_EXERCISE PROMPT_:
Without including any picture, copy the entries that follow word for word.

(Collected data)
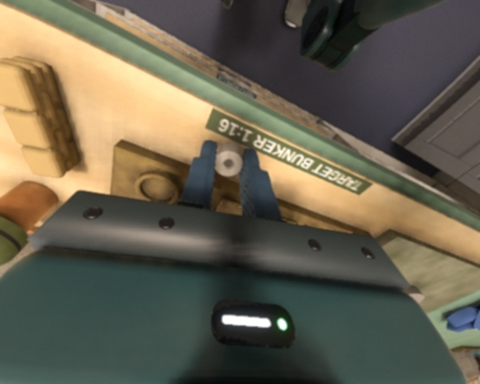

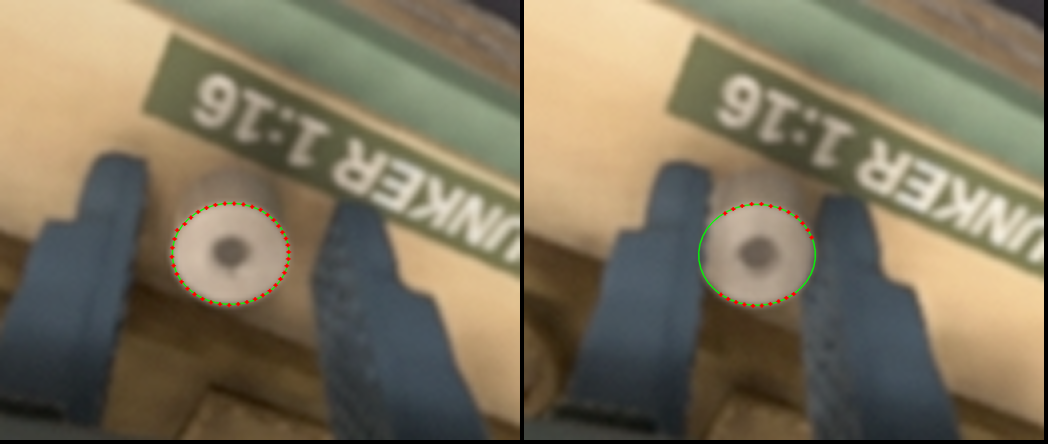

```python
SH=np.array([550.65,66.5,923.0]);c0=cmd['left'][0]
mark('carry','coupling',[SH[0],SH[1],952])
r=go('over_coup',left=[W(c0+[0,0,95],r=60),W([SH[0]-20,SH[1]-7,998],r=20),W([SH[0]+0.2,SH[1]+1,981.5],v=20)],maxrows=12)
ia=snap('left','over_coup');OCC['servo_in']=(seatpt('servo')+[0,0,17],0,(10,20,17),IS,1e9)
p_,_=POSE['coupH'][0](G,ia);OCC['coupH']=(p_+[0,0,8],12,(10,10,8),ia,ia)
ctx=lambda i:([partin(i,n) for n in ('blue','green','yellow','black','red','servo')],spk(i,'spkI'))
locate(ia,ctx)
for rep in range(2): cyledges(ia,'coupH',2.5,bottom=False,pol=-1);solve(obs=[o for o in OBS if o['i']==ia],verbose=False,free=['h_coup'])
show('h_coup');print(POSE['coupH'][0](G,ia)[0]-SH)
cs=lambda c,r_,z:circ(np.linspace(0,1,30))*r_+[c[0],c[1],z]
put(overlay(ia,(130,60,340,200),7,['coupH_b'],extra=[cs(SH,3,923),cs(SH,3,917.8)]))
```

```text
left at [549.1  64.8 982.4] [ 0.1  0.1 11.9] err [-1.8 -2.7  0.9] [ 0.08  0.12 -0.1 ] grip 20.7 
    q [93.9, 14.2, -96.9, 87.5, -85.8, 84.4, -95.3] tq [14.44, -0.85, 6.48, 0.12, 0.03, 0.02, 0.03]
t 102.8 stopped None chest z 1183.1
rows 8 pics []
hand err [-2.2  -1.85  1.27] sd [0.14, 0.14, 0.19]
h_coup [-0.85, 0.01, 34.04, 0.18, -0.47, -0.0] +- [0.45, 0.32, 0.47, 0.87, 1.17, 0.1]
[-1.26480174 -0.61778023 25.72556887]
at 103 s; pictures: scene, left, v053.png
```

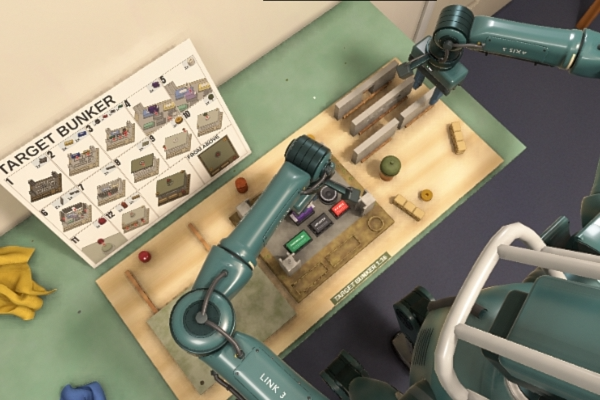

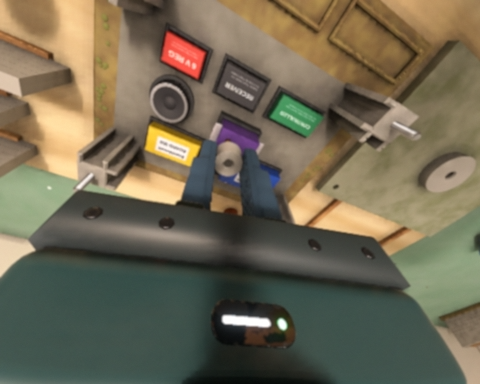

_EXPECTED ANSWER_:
```python
SH=np.array([550.65,66.5,923.0]);c0=cmd['left'][0]
mark('carry','coupling',[SH[0],SH[1],952])
r=go('over_coup',left=[W(c0+[0,0,95],r=60),W([SH[0]-20,SH[1]-7,998],r=20),W([SH[0]+0.2,SH[1]+1,981.5],v=20)],maxrows=12)
ia=snap('left','over_coup');OCC['servo_in']=(seatpt('servo')+[0,0,17],0,(10,20,17),IS,1e9)
p_,_=POSE['coupH'][0](G,ia);OCC['coupH']=(p_+[0,0,8],12,(10,10,8),ia,ia)
ctx=lambda i:([partin(i,n) for n in ('blue','green','yellow','black','red','servo')],spk(i,'spkI'))
locate(ia,ctx)
for rep in range(2): cyledges(ia,'coupH',2.5,bottom=False,pol=-1);solve(obs=[o for o in OBS if o['i']==ia],verbose=False,free=['h_coup'])
show('h_coup');print(POSE['coupH'][0](G,ia)[0]-SH)
cs=lambda c,r_,z:circ(np.linspace(0,1,30))*r_+[c[0],c[1],z]
put(overlay(ia,(130,60,340,200),7,['coupH_b'],extra=[cs(SH,3,923),cs(SH,3,917.8)]))
```

```text
left at [549.1  64.8 982.4] [ 0.1  0.1 11.9] err [-1.8 -2.7  0.9] [ 0.08  0.12 -0.1 ] grip 20.7 
    q [93.9, 14.2, -96.9, 87.5, -85.8, 84.4, -95.3] tq [14.44, -0.85, 6.48, 0.12, 0.03, 0.02, 0.03]
t 102.8 stopped None chest z 1183.1
rows 8 pics []
hand err [-2.2  -1.85  1.27] sd [0.14, 0.14, 0.19]
h_coup [-0.85, 0.01, 34.04, 0.18, -0.47, -0.0] +- [0.45, 0.32, 0.47, 0.87, 1.17, 0.1]
[-1.26480174 -0.61778023 25.72556887]
at 103 s; pictures: scene, left, v053.png
```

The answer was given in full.